The response comes after a key DfE adviser told Tes that he had recommended a new “national action plan” to ministers after the government had acknowledged that existing catch-up efforts had not “reached all who needed it”.

The DfE has said it will fund half of schools’ tutoring costs next year under the NTP - which represents a reduction in subsidy from the 2022-23 academic year, when funding could be used to pay for 60 per cent of the total costs.

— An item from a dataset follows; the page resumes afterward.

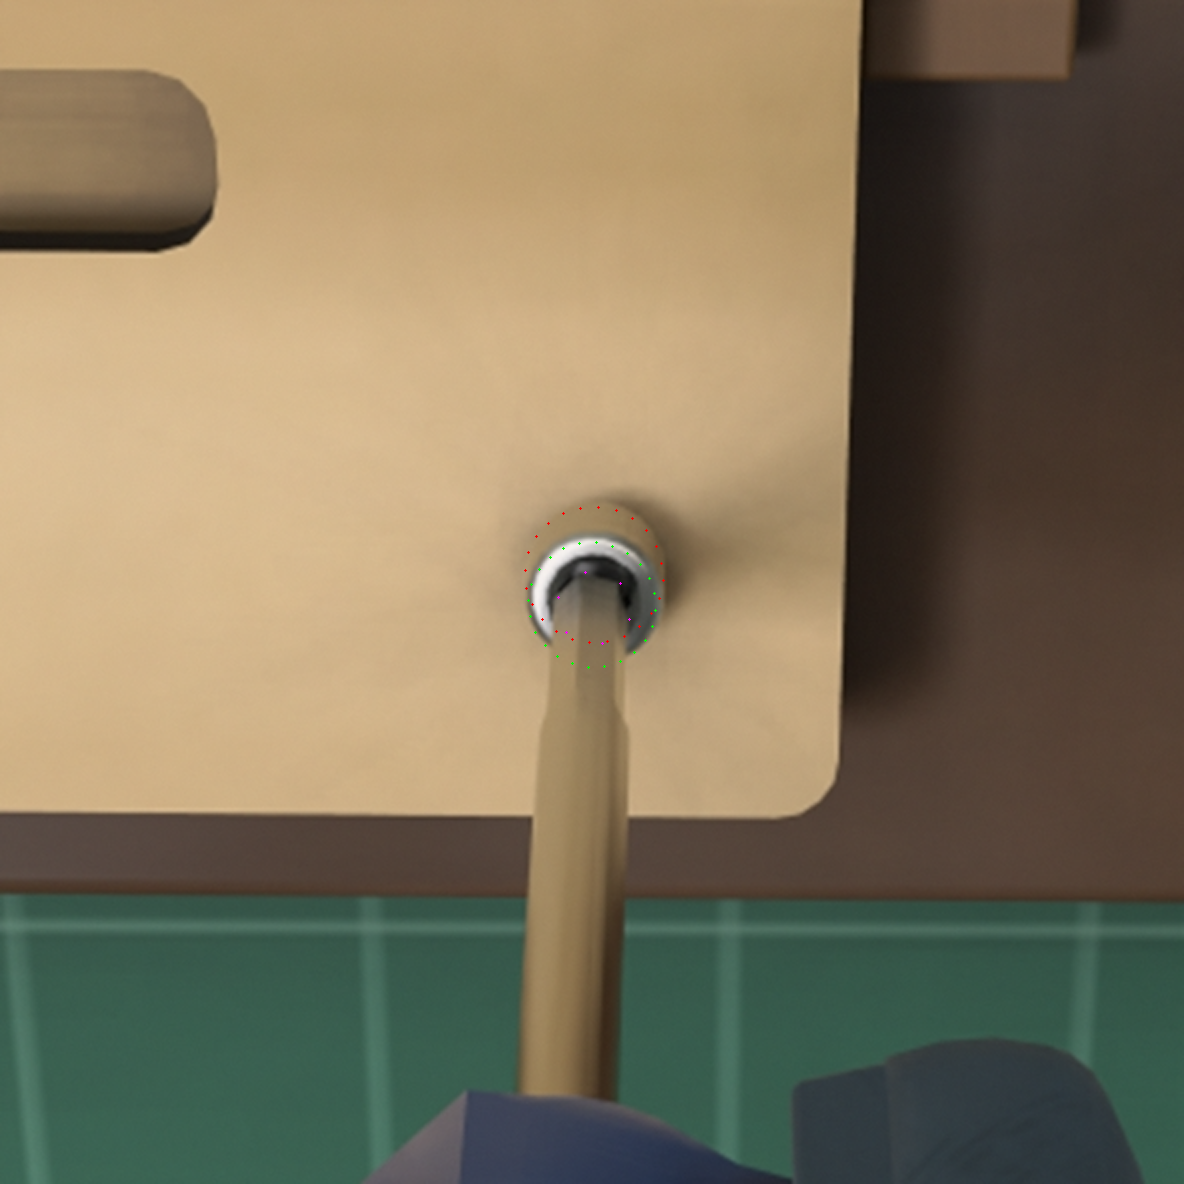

Schools need to top up this funding in order to access it.

The Treasury has published the DfE’s response to the Commons Public Accounts Select Committee (PAC) report released earlier this year, in which MPs said it was alarming that progress made to close the attainment gap between disadvantaged pupils and their peers could take 10 years to recover post-pandemic.

The report also recommended that the DfE should look at how much tutoring will be provided between 2022 and 2024, and in subsequent years, and “intervene if tutoring levels drop significantly”.

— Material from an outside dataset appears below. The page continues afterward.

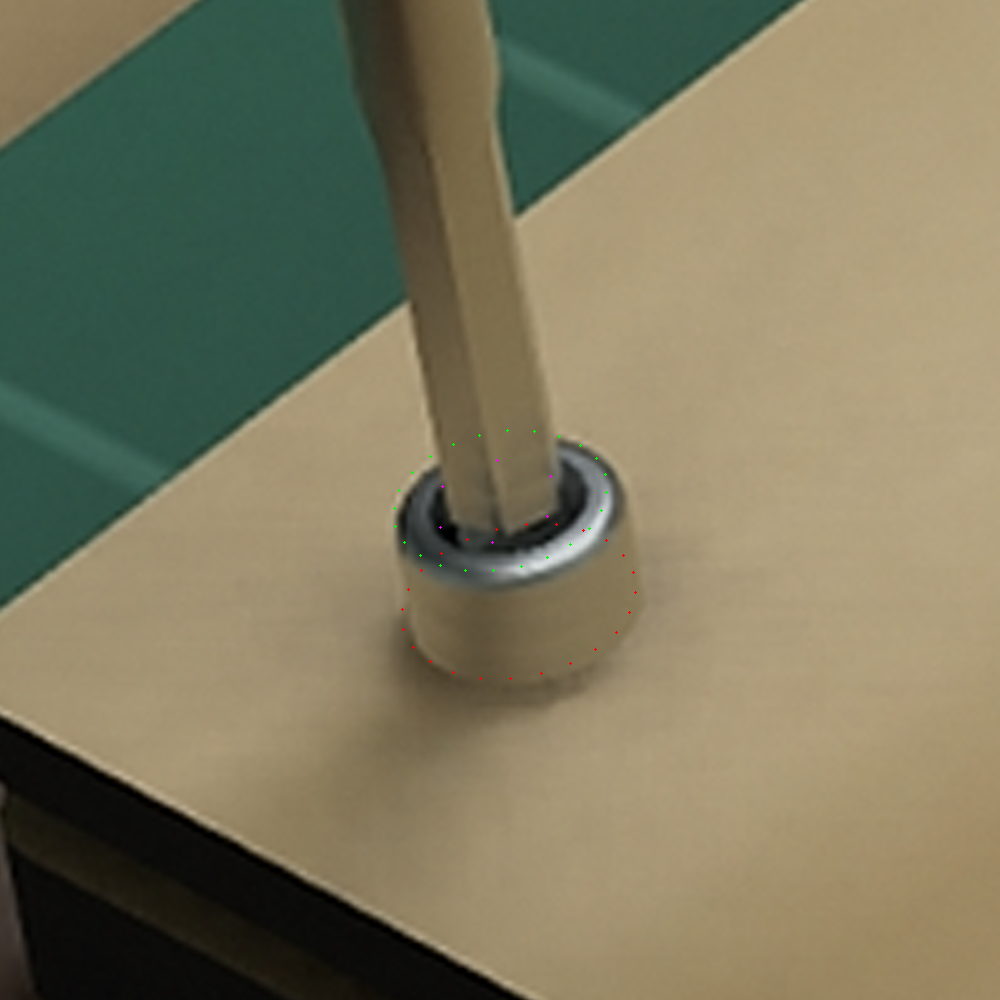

In its response, the DfE said it was “always interested” to understand more about the barriers that schools face in participating in the NTP, and said it was currently investigating relevant data to understand characteristics of schools that have not taken part.

Increasing NTP tutoring in schools

The DfE also said it is “developing interventions that may be deployed, as appropriate, in academic year 2023-24 or in subsequent years, should there be a significant reduction in the amount of tutoring schools provide”.

And the DfE agreed with the PAC recommendation that it should develop a better understanding of why disadvantaged pupils have higher school absence rates, adding that it had set a target to implement any changes to its approach to this issue by next summer.

An analysis by the Education Policy Institute published earlier this month found that disadvantaged pupils were absent for an average of 7.1 days during the 2022 autumn term, compared with 4.1 days for their non-disadvantaged peers.

However, the DfE did not accept the PAC’s recommendation that it should publish a plan setting out how it intends to reduce the disadvantage gap as quickly as possible, and “the expected trajectory”, because it said it was “already committed to narrowing the gap as quickly as possible” and this work should be “threaded through all of the department’s programmes and work, rather than being a further separate plan”.

But in an interview following the release of this year’s A-level results, which experts warned showed a widening of the disadvantage gap, schools minister Nick Gibb admitted that the gap wasn’t “falling as fast as we’d like”.

The committee also said that the DfE should “set out measures of progress for the 2030 attainment targets”, recommending that the measures for primary pupils should be published by the 2023 summer parliamentary recess.

The government’s Levelling Up White Paper, published last year, revealed its ambition for 90 per cent of pupils to be meeting the expected standard in key stage 2 reading, writing and maths by 2030. 

The PAC also said the DfE should report progress against the measures to Parliament each year.

But the DfE said it disagreed with the committee’s recommendation, claiming that it already publishes national attainment data, for phonics, key stage 1, key stage 2, key stage 4 and key stage 5, which it said indicates trends in attainment and pupil progress.

Commenting on the government’s response, Paul Whiteman, general secretary of the NAHT school leaders’ union, said: “The reality is that the government has never committed the level of resources required to achieve rapid educational recovery from the pandemic.

“The political decision taken was to only bring forward a fraction of what its own recovery tsar said would be required.”

Mr Whiteman said it was “unsurprising” that “significant challenges remain”. 

“Sadly, there is very little in this response to the Public Accounts Committee report that suggests the government is about to change its current approach any time soon,” he added.